El Jueves 04 Marzo 2004 07:56, Henrik Nordstrom escribió:
>HN On Wed, 3 Mar 2004 mrflora@cwazy.co.uk wrote:
>HN
>HN > When I lsmod, I see ipnat among the loaded modules. Does this mean
> that HN > local NAT is enabled?
>HN
>HN No, it just means that NAT is.
>HN
>HN There is a special kernel compile option required if you want to enable
>HN NAT of locally initiated connections. If this option is not enabled (the
>HN default) then the netfilter/iptables NAT code assumes you do not need
> this HN and "cheats" a little on locally initiated traffic.
>HN
>HN Regards
>HN Henrik
>HN
I have solved the problem. I thank for your help. I set this rules:
iptables -t nat -A OUTPUT -p tcp -m owner --dport 80 --uid-owner squid -j
ACCEPT
iptables -t nat -A OUTPUT -p tcp -m tcp --dport 80 -j DNAT --to-destination
127.0.0.1:3128
As I supossed it could not be PREROUTING because that chain never will match
with a packet outgoing form the firewall/proxy box itself. It only was
possible through OUTPUT chain.
The iptables man pages say:
"nat This table is consulted when a packet that creates a new connec-
tion is encountered. It consists of three built-ins: PREROUTING
(for altering packets as soon as they come in), OUTPUT (for
altering locally-generated packets before routing), and
POSTROUTING (for altering packets as they are about to go
out)."
The same tell us the well-known documentation, as for example the Oskar
Andreasson tutorial of iptables.
The following web page also helped me:
http://www.linux-bulgaria.org/lug-bg-list/archive/2003/Jun/0253.html
Note that "!" cannot use with owner module then, I reverted the rule.
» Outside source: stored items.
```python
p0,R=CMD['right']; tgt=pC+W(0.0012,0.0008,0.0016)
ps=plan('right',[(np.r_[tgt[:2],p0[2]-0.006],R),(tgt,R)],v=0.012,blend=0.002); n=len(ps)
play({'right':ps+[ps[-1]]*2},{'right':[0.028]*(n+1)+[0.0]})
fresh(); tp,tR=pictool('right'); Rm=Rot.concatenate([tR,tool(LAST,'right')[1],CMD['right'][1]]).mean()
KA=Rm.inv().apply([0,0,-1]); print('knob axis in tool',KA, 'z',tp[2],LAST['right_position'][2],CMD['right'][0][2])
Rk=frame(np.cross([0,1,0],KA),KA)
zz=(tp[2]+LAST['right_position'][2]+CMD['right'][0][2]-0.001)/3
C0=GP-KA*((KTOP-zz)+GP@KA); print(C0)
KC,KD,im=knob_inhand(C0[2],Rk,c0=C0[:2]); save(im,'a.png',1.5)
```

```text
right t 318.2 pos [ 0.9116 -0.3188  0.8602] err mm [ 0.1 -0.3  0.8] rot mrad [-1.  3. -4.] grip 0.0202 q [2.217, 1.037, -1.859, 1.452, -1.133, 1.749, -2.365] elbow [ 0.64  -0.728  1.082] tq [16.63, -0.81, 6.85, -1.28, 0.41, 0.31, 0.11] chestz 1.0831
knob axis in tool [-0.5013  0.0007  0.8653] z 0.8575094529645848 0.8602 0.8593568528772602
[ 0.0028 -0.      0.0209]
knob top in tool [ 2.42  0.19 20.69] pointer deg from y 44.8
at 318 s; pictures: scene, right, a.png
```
As you will think, do nat, transparent proxy and firewalling over itself is
not so useful. But I think that is interesting to learn a little more about
the iptables and squid proxy-cache.
Also, Henrik has said that it neccesary an special kernel option. I could
include the running kernel config (but the size is 50 kb, and I don't know if
attachments are allowed in this mailing but the lsmod output is:
Module Size Used by Not tainted
lp 8160 0
parport_pc 25544 1
parport 34472 1 [lp parport_pc]
i810_audio 25692 2
ac97_codec 15828 0 [i810_audio]
soundcore 6340 0 [i810_audio]
af_packet 14856 1 (autoclean)
sr_mod 19384 2 (autoclean)
floppy 55932 2
ipt_owner 1944 1 (autoclean)
iptable_nat 20814 1 (autoclean)
ip_conntrack 26468 1 (autoclean) [iptable_nat]
iptable_mangle 2712 0 (autoclean) (unused)
iptable_filter 2316 0 (autoclean) (unused)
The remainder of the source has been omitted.